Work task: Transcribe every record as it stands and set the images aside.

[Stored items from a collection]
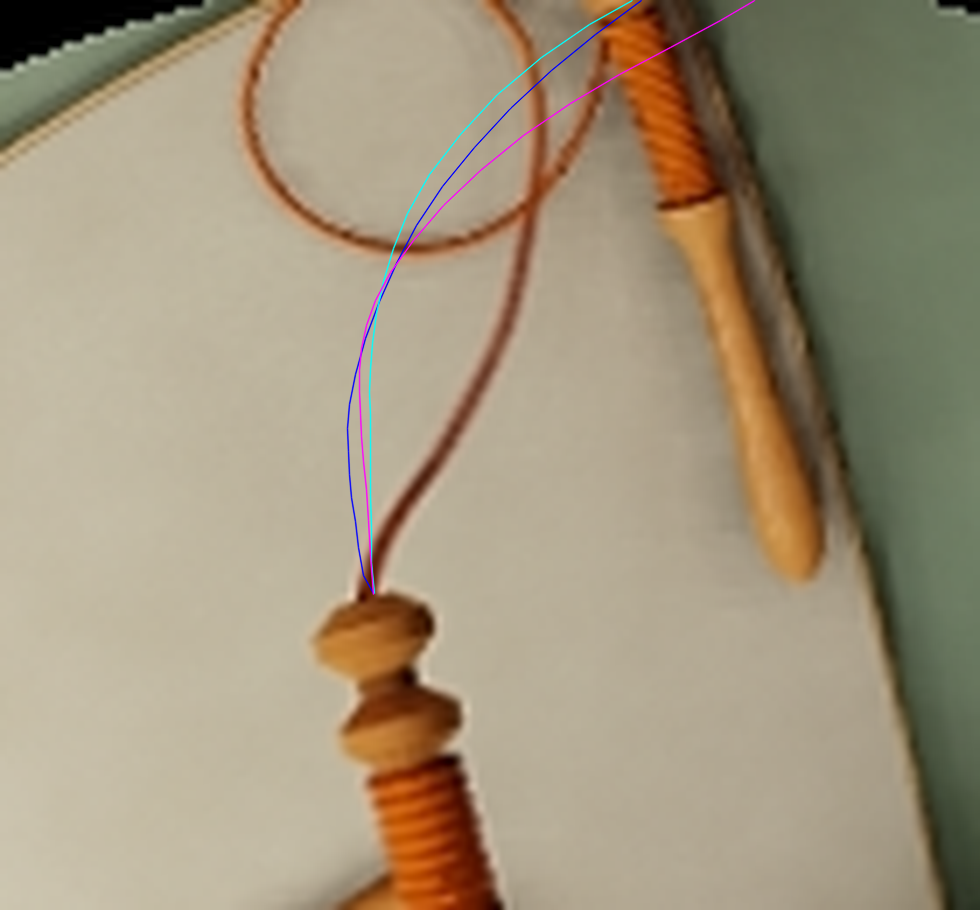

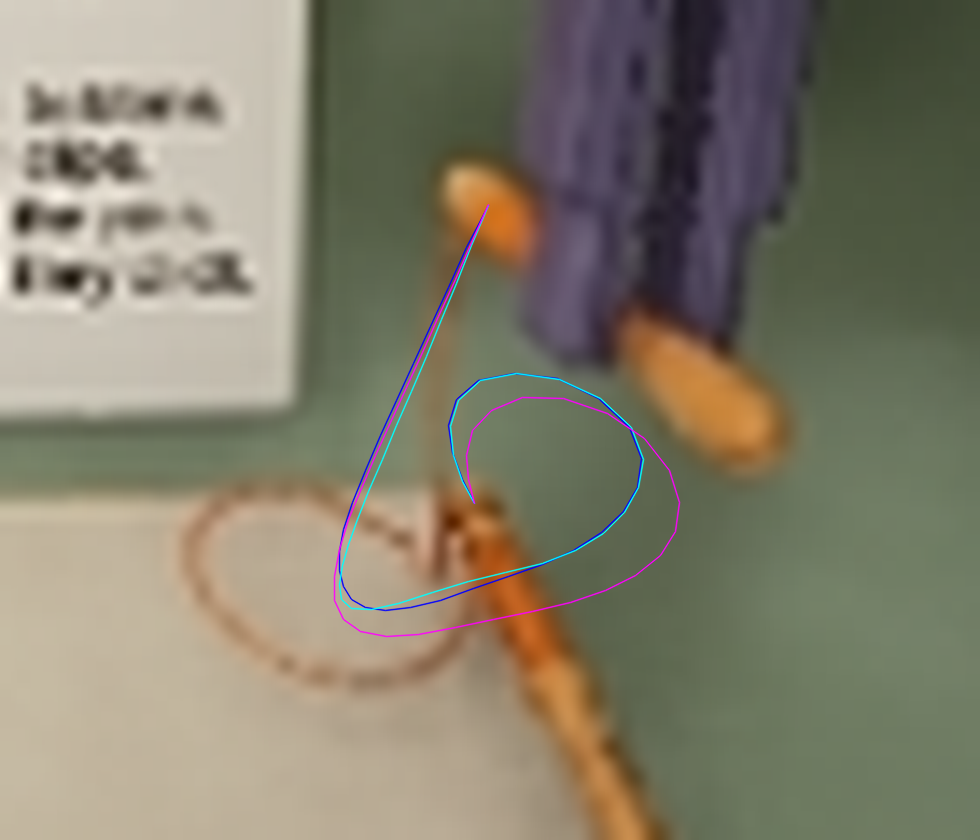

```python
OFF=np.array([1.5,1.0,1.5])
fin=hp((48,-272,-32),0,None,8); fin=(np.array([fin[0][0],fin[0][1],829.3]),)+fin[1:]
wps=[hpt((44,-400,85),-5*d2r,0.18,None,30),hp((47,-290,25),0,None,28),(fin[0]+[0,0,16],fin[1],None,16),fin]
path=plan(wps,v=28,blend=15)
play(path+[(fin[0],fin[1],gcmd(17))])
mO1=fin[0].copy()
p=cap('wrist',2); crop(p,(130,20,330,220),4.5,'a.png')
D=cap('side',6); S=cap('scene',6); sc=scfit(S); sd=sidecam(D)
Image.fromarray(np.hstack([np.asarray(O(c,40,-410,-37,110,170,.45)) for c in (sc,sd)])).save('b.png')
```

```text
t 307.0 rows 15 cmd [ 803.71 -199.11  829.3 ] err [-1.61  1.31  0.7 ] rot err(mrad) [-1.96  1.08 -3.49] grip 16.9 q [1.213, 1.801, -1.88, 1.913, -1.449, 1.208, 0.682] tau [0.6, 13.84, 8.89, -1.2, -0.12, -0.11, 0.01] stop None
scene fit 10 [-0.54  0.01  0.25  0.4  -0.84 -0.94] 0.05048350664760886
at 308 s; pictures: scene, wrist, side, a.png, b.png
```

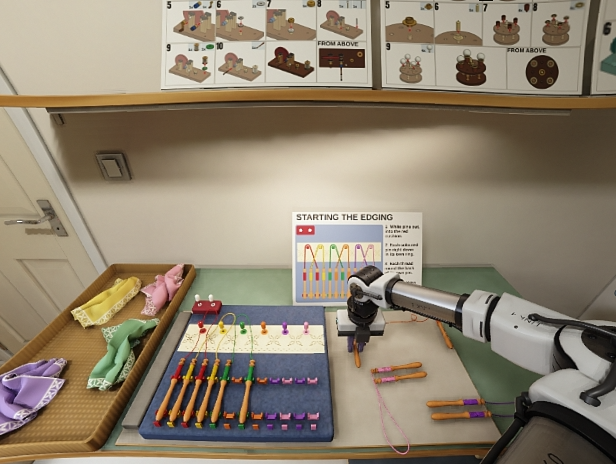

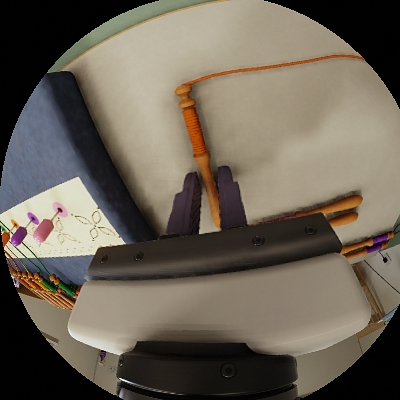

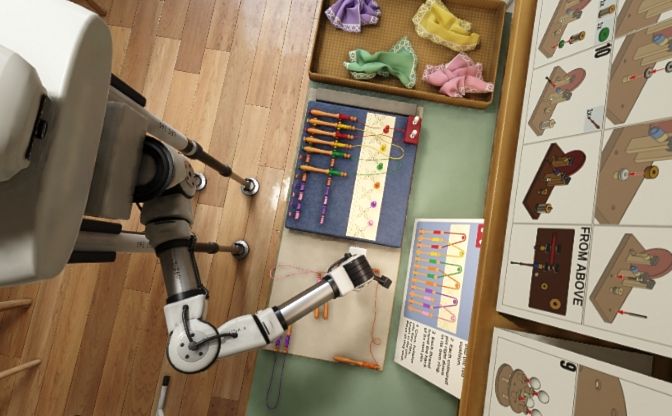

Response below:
```python
OFF=np.array([1.5,1.0,1.5])
fin=hp((48,-272,-32),0,None,8); fin=(np.array([fin[0][0],fin[0][1],829.3]),)+fin[1:]
wps=[hpt((44,-400,85),-5*d2r,0.18,None,30),hp((47,-290,25),0,None,28),(fin[0]+[0,0,16],fin[1],None,16),fin]
path=plan(wps,v=28,blend=15)
play(path+[(fin[0],fin[1],gcmd(17))])
mO1=fin[0].copy()
p=cap('wrist',2); crop(p,(130,20,330,220),4.5,'a.png')
D=cap('side',6); S=cap('scene',6); sc=scfit(S); sd=sidecam(D)
Image.fromarray(np.hstack([np.asarray(O(c,40,-410,-37,110,170,.45)) for c in (sc,sd)])).save('b.png')
```

```text
t 307.0 rows 15 cmd [ 803.71 -199.11  829.3 ] err [-1.61  1.31  0.7 ] rot err(mrad) [-1.96  1.08 -3.49] grip 16.9 q [1.213, 1.801, -1.88, 1.913, -1.449, 1.208, 0.682] tau [0.6, 13.84, 8.89, -1.2, -0.12, -0.11, 0.01] stop None
scene fit 10 [-0.54  0.01  0.25  0.4  -0.84 -0.94] 0.05048350664760886
at 308 s; pictures: scene, wrist, side, a.png, b.png
```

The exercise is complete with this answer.